Era para ser um processo difícil, até que o réu, ao ser interrogado, abriu o “bocão de jacaré”.
O caso era de uma acusação de homicídio duplamente qualificado, por motivo torpe (vingança) e pelo uso de recurso que dificultou a defesa da vítima: dirigindo seu veículo, o réu, deliberadamente, investiu contra o homem que havia matado o pai do acusado quando este ainda era um bebê.
Na primeira parte do interrogatório, ele respondeu que vivia maritalmente com uma mulher, com a qual tinha três filhos, um deles de colo. Todos dependiam de seu trabalho. Era mecânico.

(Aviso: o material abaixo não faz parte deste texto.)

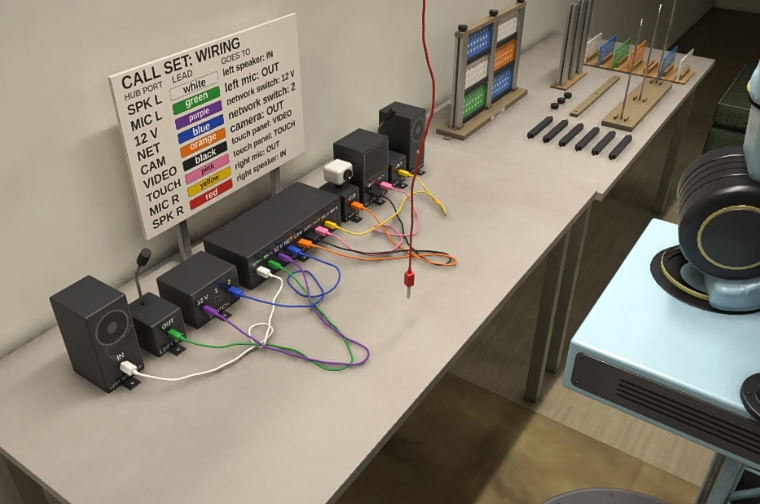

No dia do fato, disse que avistou a vítima na parada de ônibus e decidiu dela se vingar, atropelando-a, deliberadamente, nela produzindo lesões letais. Era a pessoa que há mais de 20 anos tinha matado seu pai, coisa que não podia esquecer.
“Arrependimento”? “Não, Senhora. Quando eu o vi, tive uma raiva tão grande por ter crescido sem conhecer e sem ter um pai, que só me veio à cabeça acabar com a vida daquele homem”.
Juíza, Defensor e eu, todos nos entreolhamos atônitos. Aqueles olhares diziam o que a voz não verbalizava: “E agora? O réu está indefeso (coisa que não pode)?”
Até hoje, tenho esse caso como paradigma do poder da raiva. Por conta dela, os três filhos do réu, em algum momento, também irão ficar sem um pai do qual dependem.